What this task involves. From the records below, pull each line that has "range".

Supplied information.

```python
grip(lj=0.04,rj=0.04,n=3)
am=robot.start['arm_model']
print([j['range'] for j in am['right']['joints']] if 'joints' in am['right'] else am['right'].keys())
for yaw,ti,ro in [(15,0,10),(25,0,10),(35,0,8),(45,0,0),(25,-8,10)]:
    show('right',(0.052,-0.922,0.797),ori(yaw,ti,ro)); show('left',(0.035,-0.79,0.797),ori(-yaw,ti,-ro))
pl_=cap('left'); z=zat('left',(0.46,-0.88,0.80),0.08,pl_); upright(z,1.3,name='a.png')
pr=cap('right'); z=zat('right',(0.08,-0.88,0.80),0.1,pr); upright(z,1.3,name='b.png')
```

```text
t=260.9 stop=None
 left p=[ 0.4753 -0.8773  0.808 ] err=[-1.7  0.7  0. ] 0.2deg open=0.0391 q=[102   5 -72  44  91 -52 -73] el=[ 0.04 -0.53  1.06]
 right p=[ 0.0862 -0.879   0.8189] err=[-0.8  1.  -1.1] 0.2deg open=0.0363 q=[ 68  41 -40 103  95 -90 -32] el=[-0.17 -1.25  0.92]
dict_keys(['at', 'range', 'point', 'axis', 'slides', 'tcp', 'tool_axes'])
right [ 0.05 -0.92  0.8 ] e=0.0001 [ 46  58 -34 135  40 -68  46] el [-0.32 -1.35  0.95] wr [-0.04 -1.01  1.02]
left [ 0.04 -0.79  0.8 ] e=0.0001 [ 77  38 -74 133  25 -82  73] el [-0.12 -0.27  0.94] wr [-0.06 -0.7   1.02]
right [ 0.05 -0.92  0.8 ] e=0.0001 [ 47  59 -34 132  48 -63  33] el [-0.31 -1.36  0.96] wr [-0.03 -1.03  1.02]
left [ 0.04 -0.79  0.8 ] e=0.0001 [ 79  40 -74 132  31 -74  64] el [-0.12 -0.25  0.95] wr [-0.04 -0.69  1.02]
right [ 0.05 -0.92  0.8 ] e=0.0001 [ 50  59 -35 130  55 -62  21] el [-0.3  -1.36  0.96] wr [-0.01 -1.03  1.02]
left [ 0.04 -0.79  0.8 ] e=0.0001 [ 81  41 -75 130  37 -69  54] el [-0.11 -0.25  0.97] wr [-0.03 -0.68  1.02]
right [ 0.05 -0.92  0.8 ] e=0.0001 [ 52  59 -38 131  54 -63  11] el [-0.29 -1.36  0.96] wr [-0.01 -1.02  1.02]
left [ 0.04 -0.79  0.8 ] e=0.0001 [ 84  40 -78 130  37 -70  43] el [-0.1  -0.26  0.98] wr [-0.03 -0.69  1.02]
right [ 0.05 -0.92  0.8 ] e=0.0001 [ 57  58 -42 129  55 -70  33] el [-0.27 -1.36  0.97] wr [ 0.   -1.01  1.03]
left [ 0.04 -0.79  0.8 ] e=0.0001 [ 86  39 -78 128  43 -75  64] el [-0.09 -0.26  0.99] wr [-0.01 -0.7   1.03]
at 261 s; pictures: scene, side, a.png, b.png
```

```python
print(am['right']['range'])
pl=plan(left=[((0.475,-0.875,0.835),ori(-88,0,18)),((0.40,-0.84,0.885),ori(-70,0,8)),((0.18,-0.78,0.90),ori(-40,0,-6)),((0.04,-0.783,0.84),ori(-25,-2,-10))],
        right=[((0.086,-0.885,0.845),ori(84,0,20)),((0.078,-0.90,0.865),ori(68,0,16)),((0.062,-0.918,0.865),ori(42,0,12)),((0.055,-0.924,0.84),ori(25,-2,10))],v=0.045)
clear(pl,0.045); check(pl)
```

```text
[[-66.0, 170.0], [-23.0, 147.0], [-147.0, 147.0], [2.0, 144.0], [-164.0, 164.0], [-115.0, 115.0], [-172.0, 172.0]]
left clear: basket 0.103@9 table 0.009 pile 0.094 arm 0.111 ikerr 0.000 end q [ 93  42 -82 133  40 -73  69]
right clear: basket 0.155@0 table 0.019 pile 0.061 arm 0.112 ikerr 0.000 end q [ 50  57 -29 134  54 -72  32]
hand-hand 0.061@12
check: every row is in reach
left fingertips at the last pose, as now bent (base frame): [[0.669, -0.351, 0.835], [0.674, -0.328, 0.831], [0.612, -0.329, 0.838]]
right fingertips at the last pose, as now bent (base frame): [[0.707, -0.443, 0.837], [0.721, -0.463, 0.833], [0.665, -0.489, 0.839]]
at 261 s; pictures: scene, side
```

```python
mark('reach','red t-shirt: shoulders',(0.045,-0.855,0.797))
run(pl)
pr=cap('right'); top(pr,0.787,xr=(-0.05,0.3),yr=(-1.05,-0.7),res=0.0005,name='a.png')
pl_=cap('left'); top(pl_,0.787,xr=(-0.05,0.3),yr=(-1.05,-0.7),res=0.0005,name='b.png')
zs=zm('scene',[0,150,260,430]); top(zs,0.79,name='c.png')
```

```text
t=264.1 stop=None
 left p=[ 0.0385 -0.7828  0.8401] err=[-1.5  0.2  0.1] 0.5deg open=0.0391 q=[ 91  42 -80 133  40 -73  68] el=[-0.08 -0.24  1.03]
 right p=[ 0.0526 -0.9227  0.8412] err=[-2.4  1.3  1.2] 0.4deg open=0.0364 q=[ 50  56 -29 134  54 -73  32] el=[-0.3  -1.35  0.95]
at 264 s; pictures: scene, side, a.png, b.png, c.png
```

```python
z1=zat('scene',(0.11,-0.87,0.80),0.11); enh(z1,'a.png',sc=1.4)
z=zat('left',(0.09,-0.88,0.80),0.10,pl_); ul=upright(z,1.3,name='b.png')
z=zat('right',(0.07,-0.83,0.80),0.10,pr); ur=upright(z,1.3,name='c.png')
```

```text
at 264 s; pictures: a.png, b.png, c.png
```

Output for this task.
print([j['range'] for j in am['right']['joints']] if 'joints' in am['right'] else am['right'].keys())
dict_keys(['at', 'range', 'point', 'axis', 'slides', 'tcp', 'tool_axes'])
print(am['right']['range'])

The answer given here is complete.